Un investissement rentable

Pour ceux qui le peuvent, dépenser pour la scolarité de ses enfants est un investissement aisément rentabilisé puisqu’avoir des diplômes procure une rente que l’on perçoit toute sa vie : ils protègent du chômage, de la précarité, assurent des revenus plus élevés, de meilleures conditions de travail et, in fine, tous ces avantages mis bout à bout, permettent de vivre plus longtemps. La différence est nette : trois ans après la sortie d’études, un diplômé d’une grande école gagne en moyenne 1 000 euros de plus qu’un titulaire d’un CAP ou d’un BEP et son risque d’être au chômage est quatre fois moins élevé[2].

Ne pas réussir à l’école condamne à faire partie d’un salariat d’exécution qui cumule toutes les difficultés. L’enjeu est donc très important et on comprend que, face aux inquiétudes légitimes des parents au sujet de l’avenir de leurs enfants, le secteur marchand s’insinue dans les défaillances du service public et profite de l’intensification de la compétition scolaire pour faire son beurre. Dans ce jeu-là, ce ne sont évidemment pas les enfants des classes populaires qui s’en sortent le mieux. Les mécanismes qui permettent la reproduction sociale sont plus solides que jamais, même si le mythe de la méritocratie perdure, justifiant les inégalités et empêchant de les voir pour ce qu’elles sont : une injustice tout simplement insoutenable.
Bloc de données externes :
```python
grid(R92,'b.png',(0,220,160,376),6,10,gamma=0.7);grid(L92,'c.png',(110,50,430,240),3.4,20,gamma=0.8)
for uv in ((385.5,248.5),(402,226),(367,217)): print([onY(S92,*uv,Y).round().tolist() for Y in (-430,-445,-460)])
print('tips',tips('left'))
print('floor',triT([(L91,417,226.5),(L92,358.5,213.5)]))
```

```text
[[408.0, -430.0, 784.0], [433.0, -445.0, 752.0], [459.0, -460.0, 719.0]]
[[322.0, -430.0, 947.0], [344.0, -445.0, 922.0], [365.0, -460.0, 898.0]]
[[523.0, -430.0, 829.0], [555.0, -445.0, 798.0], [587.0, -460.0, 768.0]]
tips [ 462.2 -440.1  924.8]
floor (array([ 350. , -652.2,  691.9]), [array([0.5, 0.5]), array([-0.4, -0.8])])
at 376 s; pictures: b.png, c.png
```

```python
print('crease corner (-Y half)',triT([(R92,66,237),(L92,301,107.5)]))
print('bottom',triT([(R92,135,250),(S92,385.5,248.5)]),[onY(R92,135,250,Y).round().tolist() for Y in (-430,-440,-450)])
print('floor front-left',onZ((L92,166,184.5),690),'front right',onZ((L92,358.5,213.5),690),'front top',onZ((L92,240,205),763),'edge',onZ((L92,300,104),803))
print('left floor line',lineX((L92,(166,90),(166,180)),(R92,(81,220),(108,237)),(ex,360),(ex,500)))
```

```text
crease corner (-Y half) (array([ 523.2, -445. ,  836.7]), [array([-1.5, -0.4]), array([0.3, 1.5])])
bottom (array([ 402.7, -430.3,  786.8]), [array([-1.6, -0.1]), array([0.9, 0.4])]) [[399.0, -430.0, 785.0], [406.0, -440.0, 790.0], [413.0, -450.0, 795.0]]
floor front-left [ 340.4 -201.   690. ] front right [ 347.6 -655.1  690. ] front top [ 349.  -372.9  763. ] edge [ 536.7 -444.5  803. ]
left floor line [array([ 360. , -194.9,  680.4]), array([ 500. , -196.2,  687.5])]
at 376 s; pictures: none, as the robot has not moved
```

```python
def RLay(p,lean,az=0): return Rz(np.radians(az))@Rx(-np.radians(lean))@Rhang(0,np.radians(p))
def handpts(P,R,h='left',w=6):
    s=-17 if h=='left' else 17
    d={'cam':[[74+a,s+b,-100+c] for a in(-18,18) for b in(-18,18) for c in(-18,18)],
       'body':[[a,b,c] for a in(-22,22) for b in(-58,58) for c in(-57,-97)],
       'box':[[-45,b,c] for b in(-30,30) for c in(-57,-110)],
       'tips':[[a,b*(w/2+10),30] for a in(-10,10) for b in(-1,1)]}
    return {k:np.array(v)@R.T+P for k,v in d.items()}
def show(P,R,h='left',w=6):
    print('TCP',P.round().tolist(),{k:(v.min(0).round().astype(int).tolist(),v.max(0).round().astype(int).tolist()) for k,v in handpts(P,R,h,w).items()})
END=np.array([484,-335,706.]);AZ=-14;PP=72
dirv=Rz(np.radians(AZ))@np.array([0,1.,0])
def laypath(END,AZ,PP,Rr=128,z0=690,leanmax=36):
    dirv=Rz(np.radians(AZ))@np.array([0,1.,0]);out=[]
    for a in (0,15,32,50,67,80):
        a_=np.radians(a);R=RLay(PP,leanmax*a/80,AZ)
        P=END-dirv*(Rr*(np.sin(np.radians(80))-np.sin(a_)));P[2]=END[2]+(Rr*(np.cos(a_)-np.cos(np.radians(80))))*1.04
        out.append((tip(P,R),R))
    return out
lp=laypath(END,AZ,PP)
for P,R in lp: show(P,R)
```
[1] L’État reverse la moitié du coût des cours particuliers sous forme de crédit d’impôt, ils sont donc en partie financés par la collectivité. Cela bénéficie surtout aux familles les plus aisées, qui peuvent payer la moitié restante. Par exemple, le tarif d’une heure de cours chez Acadomia est de 48 euros, dont 24 sont à la charge de la famille et 24 à celle de la collectivité.